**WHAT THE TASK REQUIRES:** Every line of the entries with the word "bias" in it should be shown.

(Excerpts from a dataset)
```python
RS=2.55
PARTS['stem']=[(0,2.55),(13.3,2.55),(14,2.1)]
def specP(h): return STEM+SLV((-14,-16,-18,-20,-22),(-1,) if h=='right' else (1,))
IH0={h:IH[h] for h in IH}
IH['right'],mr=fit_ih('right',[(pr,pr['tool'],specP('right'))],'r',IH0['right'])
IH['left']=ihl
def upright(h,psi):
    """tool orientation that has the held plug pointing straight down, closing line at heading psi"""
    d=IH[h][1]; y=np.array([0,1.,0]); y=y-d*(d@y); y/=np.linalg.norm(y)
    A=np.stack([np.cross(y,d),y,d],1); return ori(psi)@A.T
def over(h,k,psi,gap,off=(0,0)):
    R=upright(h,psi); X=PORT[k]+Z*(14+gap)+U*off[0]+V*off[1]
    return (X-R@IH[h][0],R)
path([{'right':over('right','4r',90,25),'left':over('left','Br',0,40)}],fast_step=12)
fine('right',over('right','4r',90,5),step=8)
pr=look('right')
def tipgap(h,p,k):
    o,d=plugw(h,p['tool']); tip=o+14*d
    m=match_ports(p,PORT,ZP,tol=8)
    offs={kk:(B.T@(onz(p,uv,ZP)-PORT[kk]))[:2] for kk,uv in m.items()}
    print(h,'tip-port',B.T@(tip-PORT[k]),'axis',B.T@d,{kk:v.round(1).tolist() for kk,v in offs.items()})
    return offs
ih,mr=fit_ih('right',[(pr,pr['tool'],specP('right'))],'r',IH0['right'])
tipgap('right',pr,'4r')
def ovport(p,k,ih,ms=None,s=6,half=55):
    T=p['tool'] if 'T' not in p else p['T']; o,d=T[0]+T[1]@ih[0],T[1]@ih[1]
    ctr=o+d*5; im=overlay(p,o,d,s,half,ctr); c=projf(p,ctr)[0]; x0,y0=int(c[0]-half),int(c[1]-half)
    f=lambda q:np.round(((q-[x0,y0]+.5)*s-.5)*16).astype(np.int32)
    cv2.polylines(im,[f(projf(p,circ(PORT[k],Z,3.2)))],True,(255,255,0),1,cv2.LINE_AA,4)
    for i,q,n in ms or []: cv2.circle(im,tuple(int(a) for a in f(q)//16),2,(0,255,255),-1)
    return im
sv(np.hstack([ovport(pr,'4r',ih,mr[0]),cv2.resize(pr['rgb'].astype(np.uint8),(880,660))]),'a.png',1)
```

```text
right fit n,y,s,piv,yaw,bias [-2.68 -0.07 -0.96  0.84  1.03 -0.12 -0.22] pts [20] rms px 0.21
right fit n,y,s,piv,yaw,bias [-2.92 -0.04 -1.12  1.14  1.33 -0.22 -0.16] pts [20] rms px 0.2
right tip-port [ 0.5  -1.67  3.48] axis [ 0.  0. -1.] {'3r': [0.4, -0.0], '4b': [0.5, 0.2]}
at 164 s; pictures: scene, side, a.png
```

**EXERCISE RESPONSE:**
right fit n,y,s,piv,yaw,bias [-2.68 -0.07 -0.96  0.84  1.03 -0.12 -0.22] pts [20] rms px 0.21
right fit n,y,s,piv,yaw,bias [-2.92 -0.04 -1.12  1.14  1.33 -0.22 -0.16] pts [20] rms px 0.2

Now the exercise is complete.